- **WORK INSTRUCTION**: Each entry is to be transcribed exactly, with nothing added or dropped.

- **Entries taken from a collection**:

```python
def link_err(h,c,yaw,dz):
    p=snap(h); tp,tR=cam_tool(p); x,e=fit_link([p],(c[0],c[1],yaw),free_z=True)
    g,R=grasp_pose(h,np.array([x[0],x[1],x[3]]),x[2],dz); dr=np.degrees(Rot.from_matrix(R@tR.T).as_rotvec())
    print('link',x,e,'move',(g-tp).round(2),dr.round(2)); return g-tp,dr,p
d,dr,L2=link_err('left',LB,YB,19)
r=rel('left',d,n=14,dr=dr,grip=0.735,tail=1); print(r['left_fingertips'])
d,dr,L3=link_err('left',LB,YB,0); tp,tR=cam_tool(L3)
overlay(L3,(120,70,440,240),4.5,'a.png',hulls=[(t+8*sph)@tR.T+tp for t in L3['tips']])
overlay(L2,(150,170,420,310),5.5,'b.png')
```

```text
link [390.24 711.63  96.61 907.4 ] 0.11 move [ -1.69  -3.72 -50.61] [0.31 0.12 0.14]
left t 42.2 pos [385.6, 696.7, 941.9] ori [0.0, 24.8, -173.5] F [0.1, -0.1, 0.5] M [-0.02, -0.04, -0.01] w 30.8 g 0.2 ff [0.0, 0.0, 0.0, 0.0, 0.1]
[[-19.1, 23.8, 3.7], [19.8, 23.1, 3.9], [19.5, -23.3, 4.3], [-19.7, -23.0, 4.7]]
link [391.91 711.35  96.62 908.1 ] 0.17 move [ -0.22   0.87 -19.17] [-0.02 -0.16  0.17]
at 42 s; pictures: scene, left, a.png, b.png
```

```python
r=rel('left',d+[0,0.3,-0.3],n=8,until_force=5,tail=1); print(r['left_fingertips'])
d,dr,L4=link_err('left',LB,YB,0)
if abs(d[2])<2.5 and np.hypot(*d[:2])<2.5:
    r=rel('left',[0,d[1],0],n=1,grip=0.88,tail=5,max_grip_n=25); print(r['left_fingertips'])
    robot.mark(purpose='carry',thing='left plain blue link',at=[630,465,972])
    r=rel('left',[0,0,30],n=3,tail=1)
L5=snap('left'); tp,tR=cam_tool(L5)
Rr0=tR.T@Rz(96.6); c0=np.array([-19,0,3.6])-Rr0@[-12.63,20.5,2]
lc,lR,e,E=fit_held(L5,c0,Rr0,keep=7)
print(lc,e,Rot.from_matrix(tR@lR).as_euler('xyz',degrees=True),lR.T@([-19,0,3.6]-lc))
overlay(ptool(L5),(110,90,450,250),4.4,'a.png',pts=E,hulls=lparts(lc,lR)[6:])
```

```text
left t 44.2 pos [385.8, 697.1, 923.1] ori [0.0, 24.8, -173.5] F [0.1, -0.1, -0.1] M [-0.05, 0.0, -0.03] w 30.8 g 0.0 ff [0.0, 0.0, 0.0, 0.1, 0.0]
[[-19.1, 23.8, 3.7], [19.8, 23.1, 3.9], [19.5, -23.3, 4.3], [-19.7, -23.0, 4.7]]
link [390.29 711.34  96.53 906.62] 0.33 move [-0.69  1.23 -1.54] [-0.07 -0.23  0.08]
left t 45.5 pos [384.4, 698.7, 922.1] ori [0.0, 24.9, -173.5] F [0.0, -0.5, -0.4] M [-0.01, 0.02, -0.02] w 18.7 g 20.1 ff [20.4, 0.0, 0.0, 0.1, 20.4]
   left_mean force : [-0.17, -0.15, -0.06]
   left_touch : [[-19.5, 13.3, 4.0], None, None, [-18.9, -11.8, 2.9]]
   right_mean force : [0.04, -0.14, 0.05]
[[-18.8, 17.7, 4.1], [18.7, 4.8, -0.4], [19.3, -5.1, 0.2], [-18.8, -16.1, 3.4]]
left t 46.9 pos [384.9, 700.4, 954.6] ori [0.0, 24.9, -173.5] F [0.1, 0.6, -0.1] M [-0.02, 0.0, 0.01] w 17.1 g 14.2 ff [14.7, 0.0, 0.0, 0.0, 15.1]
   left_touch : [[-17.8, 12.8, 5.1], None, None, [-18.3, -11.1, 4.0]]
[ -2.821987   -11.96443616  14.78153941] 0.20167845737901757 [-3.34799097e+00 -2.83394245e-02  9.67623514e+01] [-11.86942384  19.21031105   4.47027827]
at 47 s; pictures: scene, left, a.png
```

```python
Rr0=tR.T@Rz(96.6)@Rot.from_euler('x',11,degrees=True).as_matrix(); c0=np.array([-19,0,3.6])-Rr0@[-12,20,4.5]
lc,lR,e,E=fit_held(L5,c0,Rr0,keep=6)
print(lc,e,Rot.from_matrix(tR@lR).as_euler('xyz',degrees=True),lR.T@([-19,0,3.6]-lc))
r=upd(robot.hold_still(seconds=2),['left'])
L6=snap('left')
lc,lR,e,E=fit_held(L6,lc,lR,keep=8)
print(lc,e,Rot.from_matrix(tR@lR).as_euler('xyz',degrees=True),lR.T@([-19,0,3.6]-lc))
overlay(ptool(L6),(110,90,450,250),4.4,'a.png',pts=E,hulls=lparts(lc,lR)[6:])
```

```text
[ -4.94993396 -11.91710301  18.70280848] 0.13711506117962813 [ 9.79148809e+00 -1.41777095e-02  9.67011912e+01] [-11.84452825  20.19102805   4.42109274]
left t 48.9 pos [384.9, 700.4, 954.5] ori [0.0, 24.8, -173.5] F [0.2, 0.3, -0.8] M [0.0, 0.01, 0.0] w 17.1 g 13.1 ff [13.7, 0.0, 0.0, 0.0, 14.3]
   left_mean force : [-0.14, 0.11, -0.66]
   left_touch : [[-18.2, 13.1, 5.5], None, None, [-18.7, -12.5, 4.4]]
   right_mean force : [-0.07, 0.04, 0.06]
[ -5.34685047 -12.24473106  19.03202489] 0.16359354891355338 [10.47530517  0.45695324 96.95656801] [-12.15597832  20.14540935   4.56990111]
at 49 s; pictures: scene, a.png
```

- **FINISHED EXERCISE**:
```python
def link_err(h,c,yaw,dz):
    p=snap(h); tp,tR=cam_tool(p); x,e=fit_link([p],(c[0],c[1],yaw),free_z=True)
    g,R=grasp_pose(h,np.array([x[0],x[1],x[3]]),x[2],dz); dr=np.degrees(Rot.from_matrix(R@tR.T).as_rotvec())
    print('link',x,e,'move',(g-tp).round(2),dr.round(2)); return g-tp,dr,p
d,dr,L2=link_err('left',LB,YB,19)
r=rel('left',d,n=14,dr=dr,grip=0.735,tail=1); print(r['left_fingertips'])
d,dr,L3=link_err('left',LB,YB,0); tp,tR=cam_tool(L3)
overlay(L3,(120,70,440,240),4.5,'a.png',hulls=[(t+8*sph)@tR.T+tp for t in L3['tips']])
overlay(L2,(150,170,420,310),5.5,'b.png')
```

```text
link [390.24 711.63  96.61 907.4 ] 0.11 move [ -1.69  -3.72 -50.61] [0.31 0.12 0.14]
left t 42.2 pos [385.6, 696.7, 941.9] ori [0.0, 24.8, -173.5] F [0.1, -0.1, 0.5] M [-0.02, -0.04, -0.01] w 30.8 g 0.2 ff [0.0, 0.0, 0.0, 0.0, 0.1]
[[-19.1, 23.8, 3.7], [19.8, 23.1, 3.9], [19.5, -23.3, 4.3], [-19.7, -23.0, 4.7]]
link [391.91 711.35  96.62 908.1 ] 0.17 move [ -0.22   0.87 -19.17] [-0.02 -0.16  0.17]
at 42 s; pictures: scene, left, a.png, b.png
```

```python
r=rel('left',d+[0,0.3,-0.3],n=8,until_force=5,tail=1); print(r['left_fingertips'])
d,dr,L4=link_err('left',LB,YB,0)
if abs(d[2])<2.5 and np.hypot(*d[:2])<2.5:
    r=rel('left',[0,d[1],0],n=1,grip=0.88,tail=5,max_grip_n=25); print(r['left_fingertips'])
    robot.mark(purpose='carry',thing='left plain blue link',at=[630,465,972])
    r=rel('left',[0,0,30],n=3,tail=1)
L5=snap('left'); tp,tR=cam_tool(L5)
Rr0=tR.T@Rz(96.6); c0=np.array([-19,0,3.6])-Rr0@[-12.63,20.5,2]
lc,lR,e,E=fit_held(L5,c0,Rr0,keep=7)
print(lc,e,Rot.from_matrix(tR@lR).as_euler('xyz',degrees=True),lR.T@([-19,0,3.6]-lc))
overlay(ptool(L5),(110,90,450,250),4.4,'a.png',pts=E,hulls=lparts(lc,lR)[6:])
```

```text
left t 44.2 pos [385.8, 697.1, 923.1] ori [0.0, 24.8, -173.5] F [0.1, -0.1, -0.1] M [-0.05, 0.0, -0.03] w 30.8 g 0.0 ff [0.0, 0.0, 0.0, 0.1, 0.0]
[[-19.1, 23.8, 3.7], [19.8, 23.1, 3.9], [19.5, -23.3, 4.3], [-19.7, -23.0, 4.7]]
link [390.29 711.34  96.53 906.62] 0.33 move [-0.69  1.23 -1.54] [-0.07 -0.23  0.08]
left t 45.5 pos [384.4, 698.7, 922.1] ori [0.0, 24.9, -173.5] F [0.0, -0.5, -0.4] M [-0.01, 0.02, -0.02] w 18.7 g 20.1 ff [20.4, 0.0, 0.0, 0.1, 20.4]
   left_mean force : [-0.17, -0.15, -0.06]
   left_touch : [[-19.5, 13.3, 4.0], None, None, [-18.9, -11.8, 2.9]]
   right_mean force : [0.04, -0.14, 0.05]
[[-18.8, 17.7, 4.1], [18.7, 4.8, -0.4], [19.3, -5.1, 0.2], [-18.8, -16.1, 3.4]]
left t 46.9 pos [384.9, 700.4, 954.6] ori [0.0, 24.9, -173.5] F [0.1, 0.6, -0.1] M [-0.02, 0.0, 0.01] w 17.1 g 14.2 ff [14.7, 0.0, 0.0, 0.0, 15.1]
   left_touch : [[-17.8, 12.8, 5.1], None, None, [-18.3, -11.1, 4.0]]
[ -2.821987   -11.96443616  14.78153941] 0.20167845737901757 [-3.34799097e+00 -2.83394245e-02  9.67623514e+01] [-11.86942384  19.21031105   4.47027827]
at 47 s; pictures: scene, left, a.png
```

```python
Rr0=tR.T@Rz(96.6)@Rot.from_euler('x',11,degrees=True).as_matrix(); c0=np.array([-19,0,3.6])-Rr0@[-12,20,4.5]
lc,lR,e,E=fit_held(L5,c0,Rr0,keep=6)
print(lc,e,Rot.from_matrix(tR@lR).as_euler('xyz',degrees=True),lR.T@([-19,0,3.6]-lc))
r=upd(robot.hold_still(seconds=2),['left'])
L6=snap('left')
lc,lR,e,E=fit_held(L6,lc,lR,keep=8)
print(lc,e,Rot.from_matrix(tR@lR).as_euler('xyz',degrees=True),lR.T@([-19,0,3.6]-lc))
overlay(ptool(L6),(110,90,450,250),4.4,'a.png',pts=E,hulls=lparts(lc,lR)[6:])
```

```text
[ -4.94993396 -11.91710301  18.70280848] 0.13711506117962813 [ 9.79148809e+00 -1.41777095e-02  9.67011912e+01] [-11.84452825  20.19102805   4.42109274]
left t 48.9 pos [384.9, 700.4, 954.5] ori [0.0, 24.8, -173.5] F [0.2, 0.3, -0.8] M [0.0, 0.01, 0.0] w 17.1 g 13.1 ff [13.7, 0.0, 0.0, 0.0, 14.3]
   left_mean force : [-0.14, 0.11, -0.66]
   left_touch : [[-18.2, 13.1, 5.5], None, None, [-18.7, -12.5, 4.4]]
   right_mean force : [-0.07, 0.04, 0.06]
[ -5.34685047 -12.24473106  19.03202489] 0.16359354891355338 [10.47530517  0.45695324 96.95656801] [-12.15597832  20.14540935   4.56990111]
at 49 s; pictures: scene, a.png
```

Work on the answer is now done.